In deciding whether employment has become unsuitable with respect to health and safety, a state agency may rely on state or local law and guidelines. State agencies are encouraged to also consider the Department of Labor Occupational Safety and Health Administration’s (OSHA) recommendations for employers to mitigate the spread of COVID-19 in the workplace. OSHA’s guidance contains important recommendations for mitigating the spread of COVID-19 in workplaces, including recommendations for facilitating worker vaccinations (the CDC provides the following information on the benefits and safety of vaccinations); keeping infected and symptomatic workers out of the workplace; implementing physical distancing; using face coverings and personal protective equipment; and maintaining ventilation systems.
OSHA’s Workers' Rights and Protections entitle workers to the right to refuse dangerous work under certain circumstances. If a worker believes working conditions are unsafe or unhealthful, OSHA recommends that they bring the conditions to their employer's attention and file a complaint with OSHA. However, they should not leave the worksite merely because they have filed a complaint. If the condition clearly presents a risk of death or serious physical harm, there is not sufficient time for OSHA to inspect, and, where possible, they have brought the condition to the attention of their employer, they may have a legal right to refuse to work in a situation in which they would be exposed to the hazard.
If an individual voluntarily quits employment in response to a vaccination requirement (related to vaccination or testing), again, a state agency must evaluate the specific circumstances and determine whether good cause is met under 7 CFR 273.7(h) and (i).

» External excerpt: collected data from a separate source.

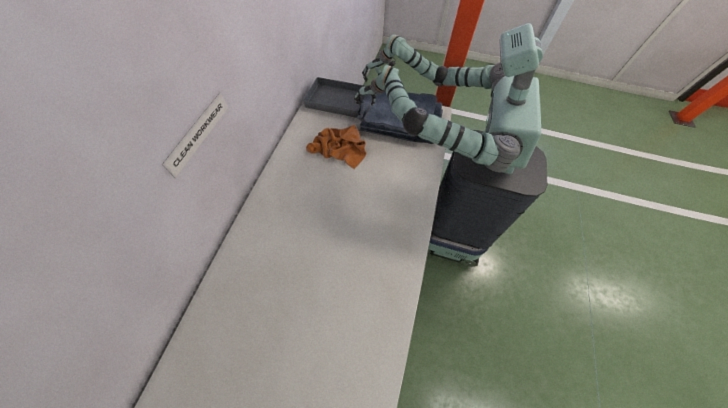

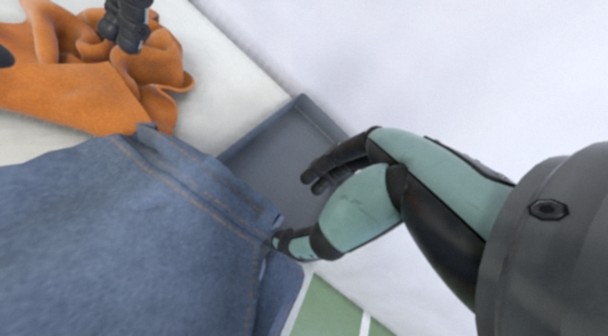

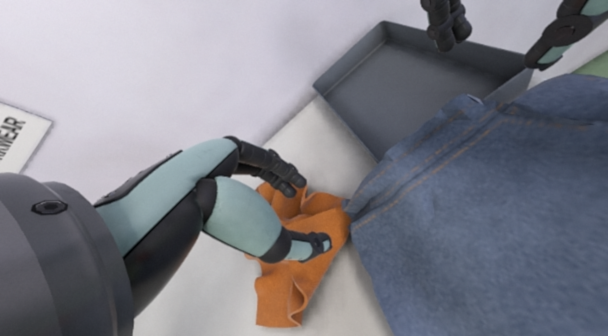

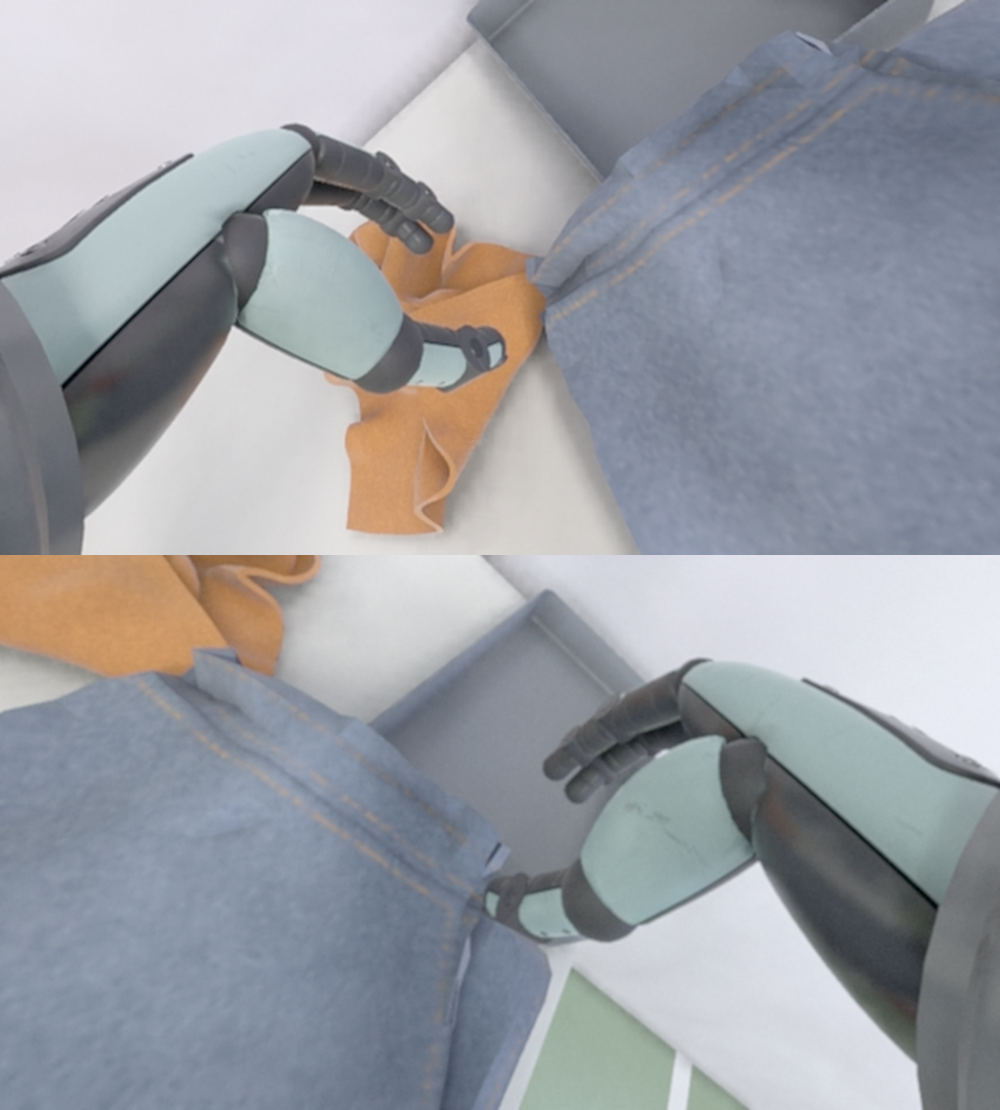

For example, if an employer did not offer an accommodation for an individual with a medical or religious reason for not complying with the vaccination requirement, the state agency should consider whether such circumstances warrant good cause under 7 CFR 273.7(i)(3)(i) or 7 CFR 273.7(h)(2)(v). 2
The state agency may also look to other good cause factors, such as whether the circumstances were beyond the individual’s control as provided under 7 CFR 273.7(i)(2). Such circumstances typically are, but are not limited to, illness, illness of another household member requiring the presence of the member, a household emergency, the unavailability of transportation, or the lack of adequate childcare for children who have reached age six but are under age 12.
It is not possible for the Department to enumerate each individual situation that should or should not be considered good cause. State agencies must consider the facts and circumstances, including any information submitted by the employer and by the household member involved, in determining whether good cause exists.
State agencies with questions should contact their respective regional office representatives.
Program Development Division
2 If an employee requested an accommodation for medical or religious reasons, and the accommodation was denied because it would be an undue hardship on the employer, that would also be good cause. All but the smallest of employers (those with fewer than 15 employees) are subject to Title 1 of the ADA and Title VII of the Civil Rights Act, so most employers are legally obligated to at least consider employees’ requests for accommodations.